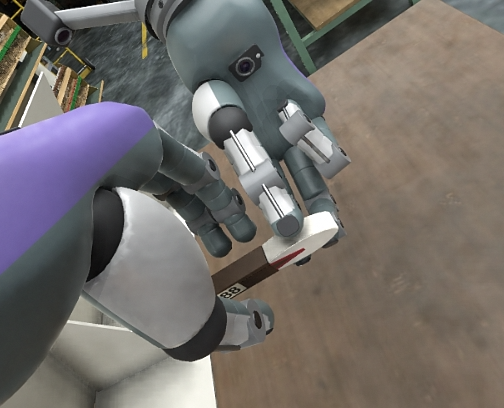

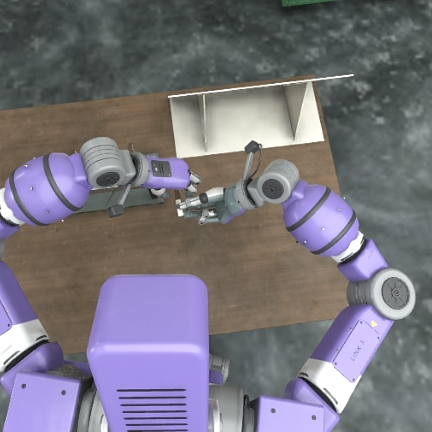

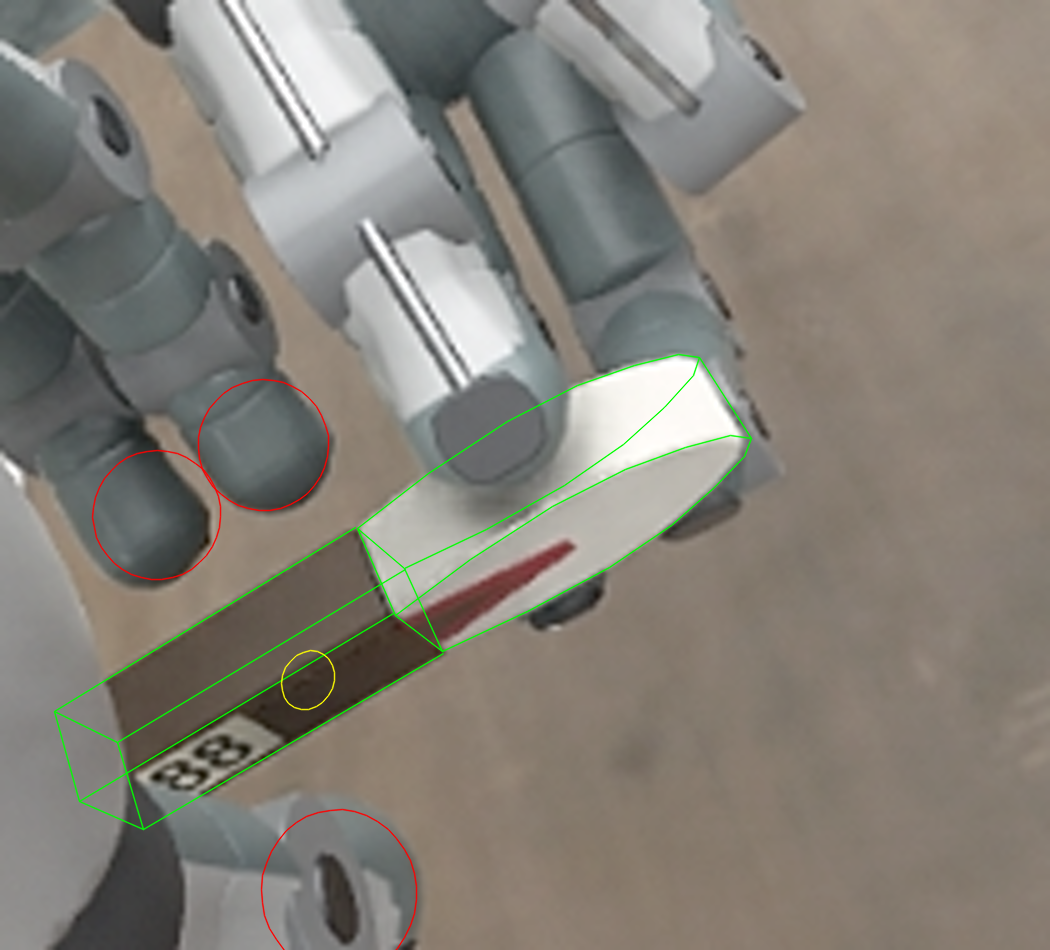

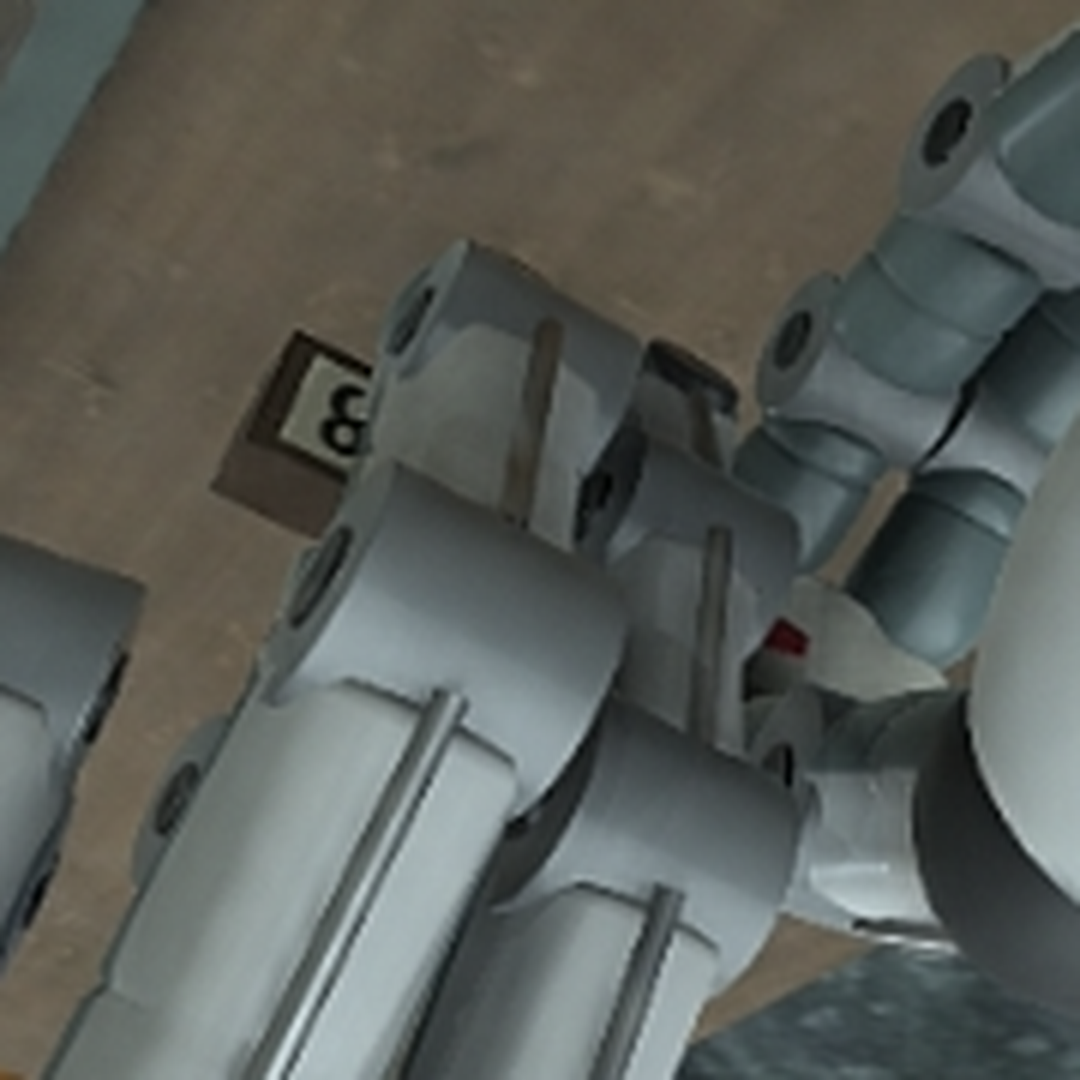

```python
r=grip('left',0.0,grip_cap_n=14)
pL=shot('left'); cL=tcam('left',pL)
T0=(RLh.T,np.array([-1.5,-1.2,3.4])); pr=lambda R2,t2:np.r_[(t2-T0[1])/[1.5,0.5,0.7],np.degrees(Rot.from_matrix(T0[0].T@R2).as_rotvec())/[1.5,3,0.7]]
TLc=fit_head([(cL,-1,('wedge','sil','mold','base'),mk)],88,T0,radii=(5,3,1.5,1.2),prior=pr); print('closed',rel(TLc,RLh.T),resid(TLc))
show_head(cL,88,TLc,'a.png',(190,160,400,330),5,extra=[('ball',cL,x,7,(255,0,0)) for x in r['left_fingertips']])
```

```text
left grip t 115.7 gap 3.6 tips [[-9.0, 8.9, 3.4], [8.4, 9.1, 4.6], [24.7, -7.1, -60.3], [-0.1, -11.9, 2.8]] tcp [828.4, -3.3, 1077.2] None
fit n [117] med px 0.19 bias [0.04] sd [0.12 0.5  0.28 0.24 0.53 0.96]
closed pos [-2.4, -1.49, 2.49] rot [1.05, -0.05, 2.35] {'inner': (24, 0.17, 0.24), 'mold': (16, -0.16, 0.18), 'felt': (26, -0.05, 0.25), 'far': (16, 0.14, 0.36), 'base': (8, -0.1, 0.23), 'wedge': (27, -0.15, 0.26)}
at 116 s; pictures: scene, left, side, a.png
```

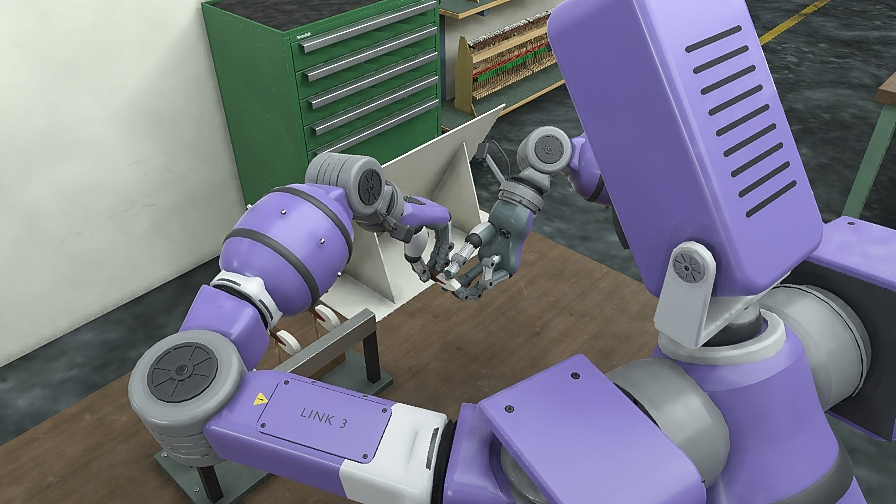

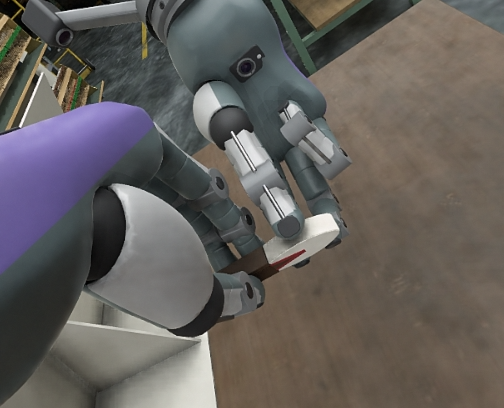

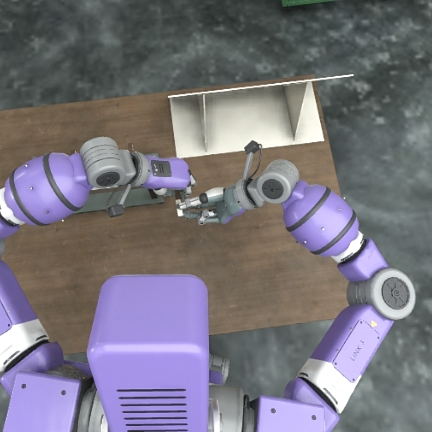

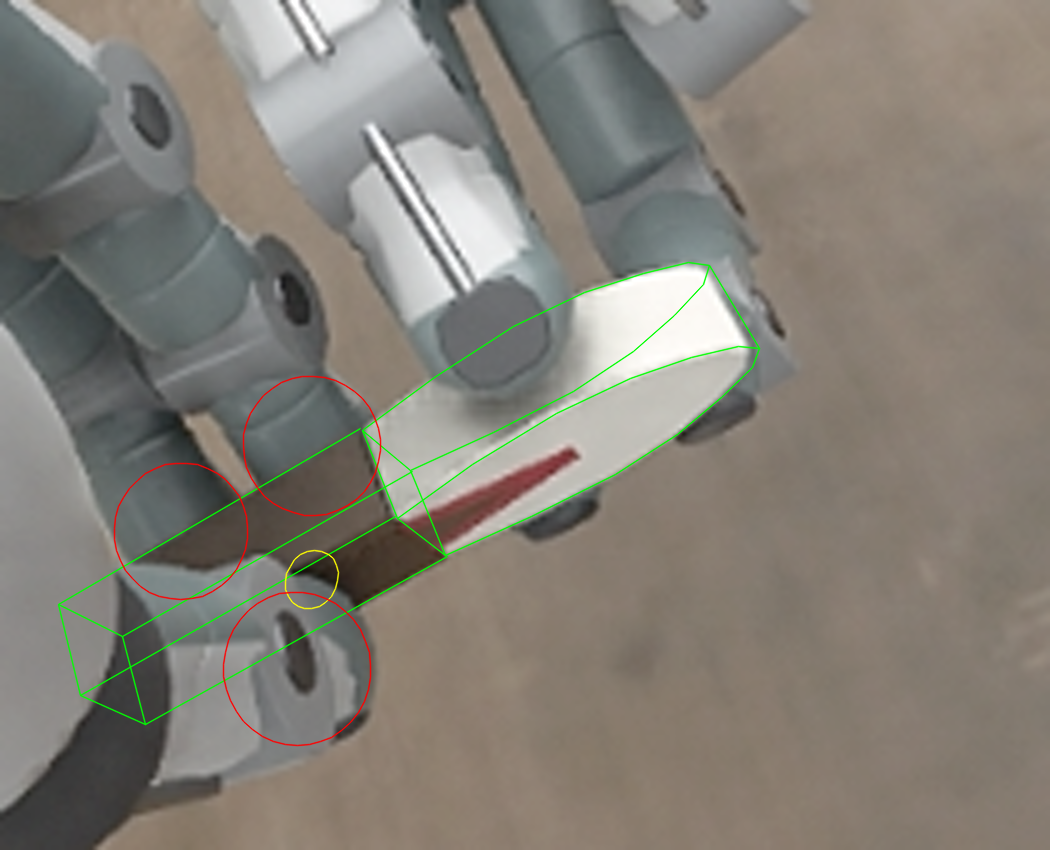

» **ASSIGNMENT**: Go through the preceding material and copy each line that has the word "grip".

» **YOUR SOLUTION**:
r=grip('left',0.0,grip_cap_n=14)
left grip t 115.7 gap 3.6 tips [[-9.0, 8.9, 3.4], [8.4, 9.1, 4.6], [24.7, -7.1, -60.3], [-0.1, -11.9, 2.8]] tcp [828.4, -3.3, 1077.2] None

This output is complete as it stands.